The village was mentioned in the Domesday Book of 1086 as Burtone, under the direct ownership of the Bishop of Chester. The entry records a population of thirteen households, consisting of seven villagers, four smallholders, one priest and one 'rider'.
Burton is also referenced on Christopher Saxton's map of Cheshire from 1577.

==Location==
The village is about 2 mi south east of Tarvin and 3 mi west of Tarporley. It lies on Burton Road, with the villages of Duddon to the north and Hoofield to the south. The River Gowy passes approximately 1 mi to the south west of Burton.

The Eddisbury Way footpath passes through the village.

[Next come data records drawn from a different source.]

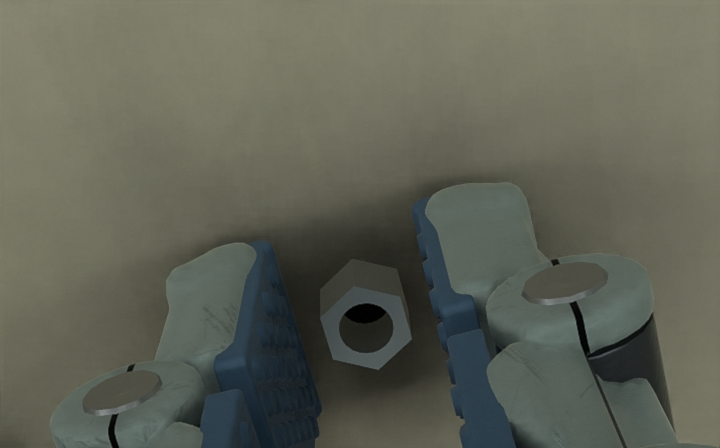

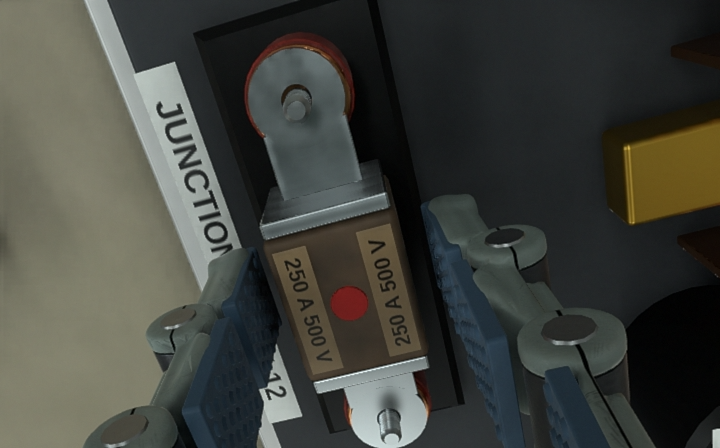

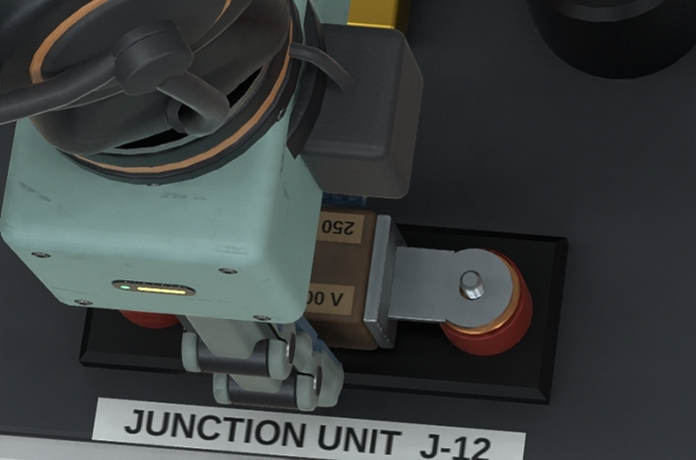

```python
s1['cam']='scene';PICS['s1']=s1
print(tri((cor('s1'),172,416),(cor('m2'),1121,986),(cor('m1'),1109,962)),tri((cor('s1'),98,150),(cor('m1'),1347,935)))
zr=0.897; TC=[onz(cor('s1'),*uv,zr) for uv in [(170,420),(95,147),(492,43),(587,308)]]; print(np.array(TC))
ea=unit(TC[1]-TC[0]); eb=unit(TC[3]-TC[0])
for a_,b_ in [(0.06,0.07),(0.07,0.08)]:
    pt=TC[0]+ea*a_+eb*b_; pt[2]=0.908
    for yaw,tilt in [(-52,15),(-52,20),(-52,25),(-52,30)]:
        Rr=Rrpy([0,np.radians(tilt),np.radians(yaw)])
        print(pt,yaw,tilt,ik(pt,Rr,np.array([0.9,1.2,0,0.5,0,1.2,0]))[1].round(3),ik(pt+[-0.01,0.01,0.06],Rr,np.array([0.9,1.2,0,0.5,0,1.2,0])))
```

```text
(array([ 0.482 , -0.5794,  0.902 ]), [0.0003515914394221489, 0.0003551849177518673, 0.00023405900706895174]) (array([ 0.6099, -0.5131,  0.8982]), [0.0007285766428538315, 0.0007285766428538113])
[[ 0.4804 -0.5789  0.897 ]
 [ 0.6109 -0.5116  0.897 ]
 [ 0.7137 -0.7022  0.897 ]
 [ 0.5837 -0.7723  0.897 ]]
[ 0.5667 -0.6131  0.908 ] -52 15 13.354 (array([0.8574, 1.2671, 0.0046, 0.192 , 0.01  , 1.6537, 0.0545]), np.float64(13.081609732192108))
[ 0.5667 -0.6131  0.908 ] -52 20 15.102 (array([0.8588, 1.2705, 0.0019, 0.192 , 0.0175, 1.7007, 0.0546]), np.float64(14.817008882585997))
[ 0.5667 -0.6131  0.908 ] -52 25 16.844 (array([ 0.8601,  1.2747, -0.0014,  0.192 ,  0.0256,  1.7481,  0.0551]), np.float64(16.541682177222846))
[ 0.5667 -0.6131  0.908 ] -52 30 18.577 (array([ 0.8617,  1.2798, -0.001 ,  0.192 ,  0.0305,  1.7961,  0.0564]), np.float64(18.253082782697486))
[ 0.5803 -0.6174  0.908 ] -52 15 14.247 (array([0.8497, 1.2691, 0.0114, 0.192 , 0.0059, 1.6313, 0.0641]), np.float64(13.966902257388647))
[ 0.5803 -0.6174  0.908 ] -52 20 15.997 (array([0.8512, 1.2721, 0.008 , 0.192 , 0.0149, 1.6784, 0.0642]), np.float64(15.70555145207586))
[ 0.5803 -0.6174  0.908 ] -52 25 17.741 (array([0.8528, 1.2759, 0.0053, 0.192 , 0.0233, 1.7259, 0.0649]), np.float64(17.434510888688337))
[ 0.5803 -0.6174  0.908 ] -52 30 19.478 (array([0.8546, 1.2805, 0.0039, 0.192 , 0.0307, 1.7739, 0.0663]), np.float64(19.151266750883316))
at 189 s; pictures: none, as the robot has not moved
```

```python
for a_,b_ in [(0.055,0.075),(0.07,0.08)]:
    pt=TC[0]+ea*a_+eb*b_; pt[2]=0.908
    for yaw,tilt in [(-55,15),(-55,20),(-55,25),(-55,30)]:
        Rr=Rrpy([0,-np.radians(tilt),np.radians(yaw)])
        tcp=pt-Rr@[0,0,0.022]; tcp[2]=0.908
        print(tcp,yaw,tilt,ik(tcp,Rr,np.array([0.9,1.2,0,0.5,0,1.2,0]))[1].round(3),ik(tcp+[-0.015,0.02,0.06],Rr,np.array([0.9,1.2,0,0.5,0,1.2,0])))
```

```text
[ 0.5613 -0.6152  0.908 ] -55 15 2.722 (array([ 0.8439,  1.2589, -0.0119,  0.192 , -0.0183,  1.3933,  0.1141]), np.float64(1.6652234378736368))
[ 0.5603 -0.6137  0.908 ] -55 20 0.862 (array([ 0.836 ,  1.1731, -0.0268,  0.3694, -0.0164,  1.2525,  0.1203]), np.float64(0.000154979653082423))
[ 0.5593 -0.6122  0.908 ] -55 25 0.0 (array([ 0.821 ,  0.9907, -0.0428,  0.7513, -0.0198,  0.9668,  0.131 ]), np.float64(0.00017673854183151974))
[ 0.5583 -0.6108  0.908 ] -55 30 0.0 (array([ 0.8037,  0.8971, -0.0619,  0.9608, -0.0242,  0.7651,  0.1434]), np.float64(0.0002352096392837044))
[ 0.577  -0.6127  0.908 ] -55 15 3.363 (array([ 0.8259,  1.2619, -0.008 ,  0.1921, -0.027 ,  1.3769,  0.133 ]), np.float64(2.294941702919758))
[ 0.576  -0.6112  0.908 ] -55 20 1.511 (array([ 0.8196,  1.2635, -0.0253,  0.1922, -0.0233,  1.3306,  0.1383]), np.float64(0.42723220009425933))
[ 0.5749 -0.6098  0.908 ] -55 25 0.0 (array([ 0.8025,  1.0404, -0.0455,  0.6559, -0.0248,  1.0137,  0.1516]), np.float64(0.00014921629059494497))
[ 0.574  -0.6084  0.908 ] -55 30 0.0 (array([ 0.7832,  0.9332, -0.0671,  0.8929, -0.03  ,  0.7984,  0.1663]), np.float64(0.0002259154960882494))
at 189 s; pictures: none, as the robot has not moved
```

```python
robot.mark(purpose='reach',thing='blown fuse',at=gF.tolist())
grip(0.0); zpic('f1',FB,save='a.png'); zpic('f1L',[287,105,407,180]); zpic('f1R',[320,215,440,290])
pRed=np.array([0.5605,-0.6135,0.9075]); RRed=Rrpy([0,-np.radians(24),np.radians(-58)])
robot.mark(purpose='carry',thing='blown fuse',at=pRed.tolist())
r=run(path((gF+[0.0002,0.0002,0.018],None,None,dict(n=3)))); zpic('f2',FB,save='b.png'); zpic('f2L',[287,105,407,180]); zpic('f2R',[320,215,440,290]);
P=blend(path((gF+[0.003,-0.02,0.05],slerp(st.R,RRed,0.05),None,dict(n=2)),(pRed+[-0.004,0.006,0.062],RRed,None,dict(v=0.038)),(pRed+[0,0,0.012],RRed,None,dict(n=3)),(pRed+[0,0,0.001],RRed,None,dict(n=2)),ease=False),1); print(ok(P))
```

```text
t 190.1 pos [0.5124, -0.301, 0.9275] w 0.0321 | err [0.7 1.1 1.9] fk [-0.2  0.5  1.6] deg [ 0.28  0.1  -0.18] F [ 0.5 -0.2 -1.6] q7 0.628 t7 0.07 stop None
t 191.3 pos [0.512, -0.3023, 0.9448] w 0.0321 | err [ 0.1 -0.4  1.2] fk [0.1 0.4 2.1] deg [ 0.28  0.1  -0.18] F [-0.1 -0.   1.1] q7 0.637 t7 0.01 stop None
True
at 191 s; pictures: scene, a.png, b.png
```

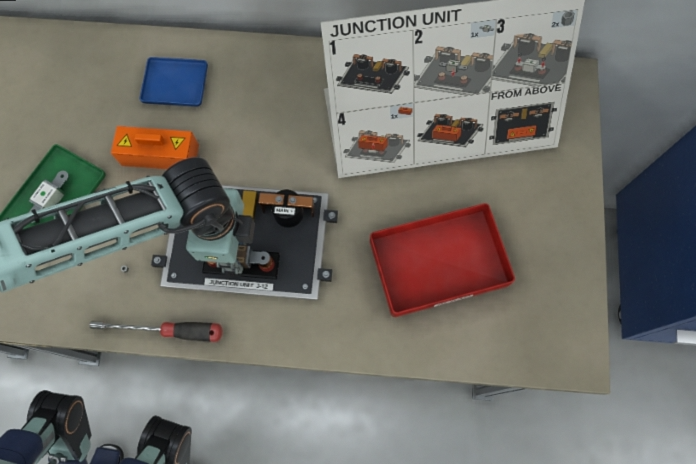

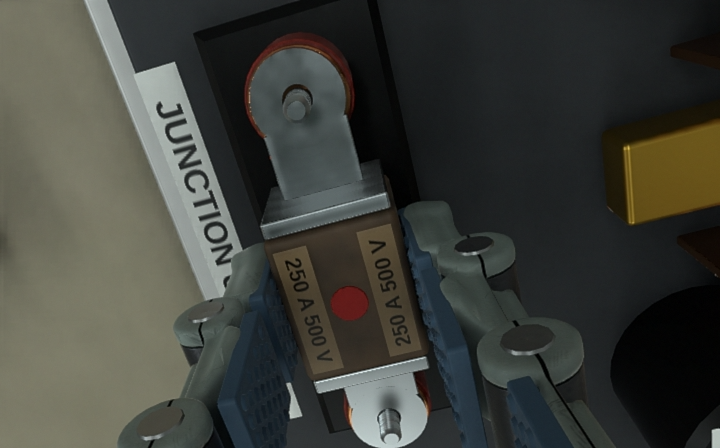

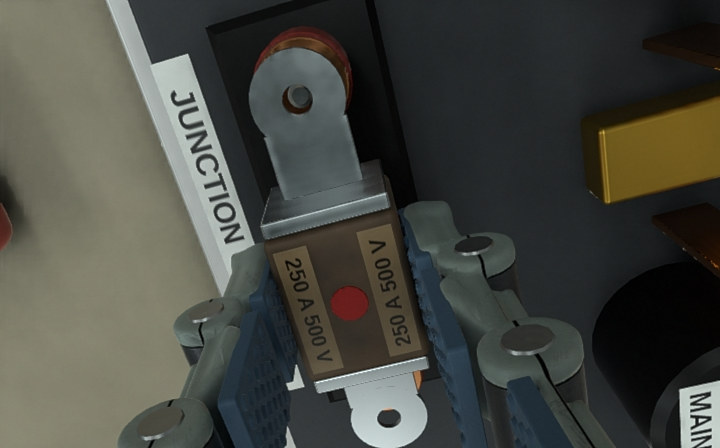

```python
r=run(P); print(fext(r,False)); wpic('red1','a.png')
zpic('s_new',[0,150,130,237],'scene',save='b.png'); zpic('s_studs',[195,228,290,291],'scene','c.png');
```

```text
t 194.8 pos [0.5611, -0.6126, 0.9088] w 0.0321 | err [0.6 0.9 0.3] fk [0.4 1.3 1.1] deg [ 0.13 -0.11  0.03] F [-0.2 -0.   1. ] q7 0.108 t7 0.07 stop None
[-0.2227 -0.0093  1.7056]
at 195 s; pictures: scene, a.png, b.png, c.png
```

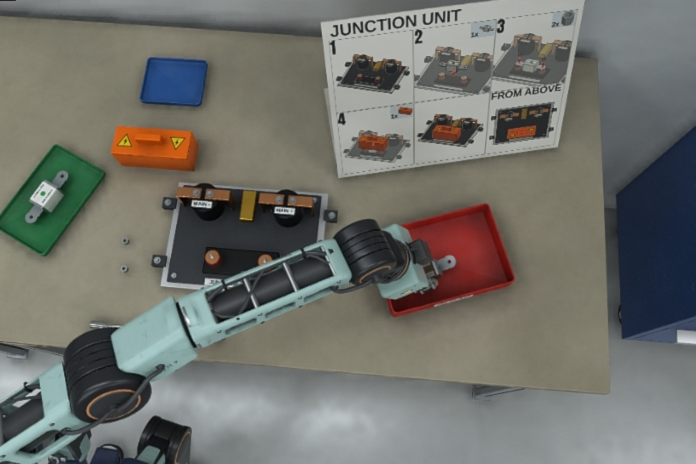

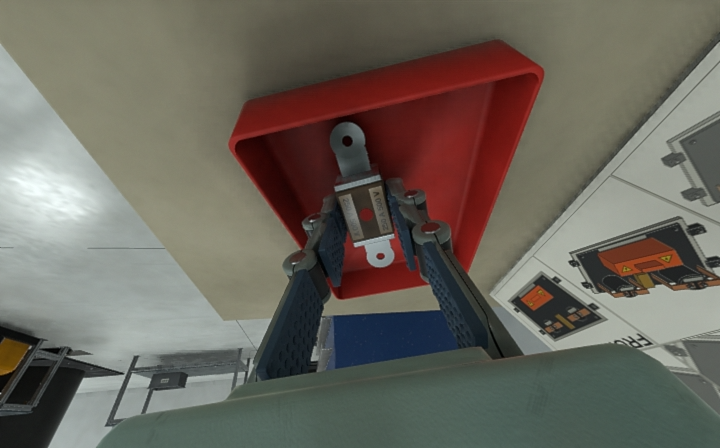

The village is surrounded by undulating pasture and contains three dairy farms: Burton Farm, Holly Farm and Home Farm. The village is dominated by Burton Hall.

==Governance==
Burton falls within the unitary authority of Cheshire West and Chester and the Westminster constituency of Chester South and Eddisbury.

Until 2015, although Burton was classified as a civil parish, it had neither a parish council nor a parish meeting, and, consequently, the duties that would normally be performed by these bodies were the responsibility of Cheshire West and Chester Council. On 1 April 2015, Burton parish was merged with Duddon parish to create a new, larger, Duddon parish. On 1 July 2017 the new Burton parish was renamed to Duddon and Burton.

Burton-by-Tarvin was formerly a township in the parish of Tarvin, in 1866 Burton by Tarvin became a separate civil parish,

==Landmarks==
Burton Hall is largely an early 17th-century brick and sandstone house, which was designated a Grade II* listed building in 1952.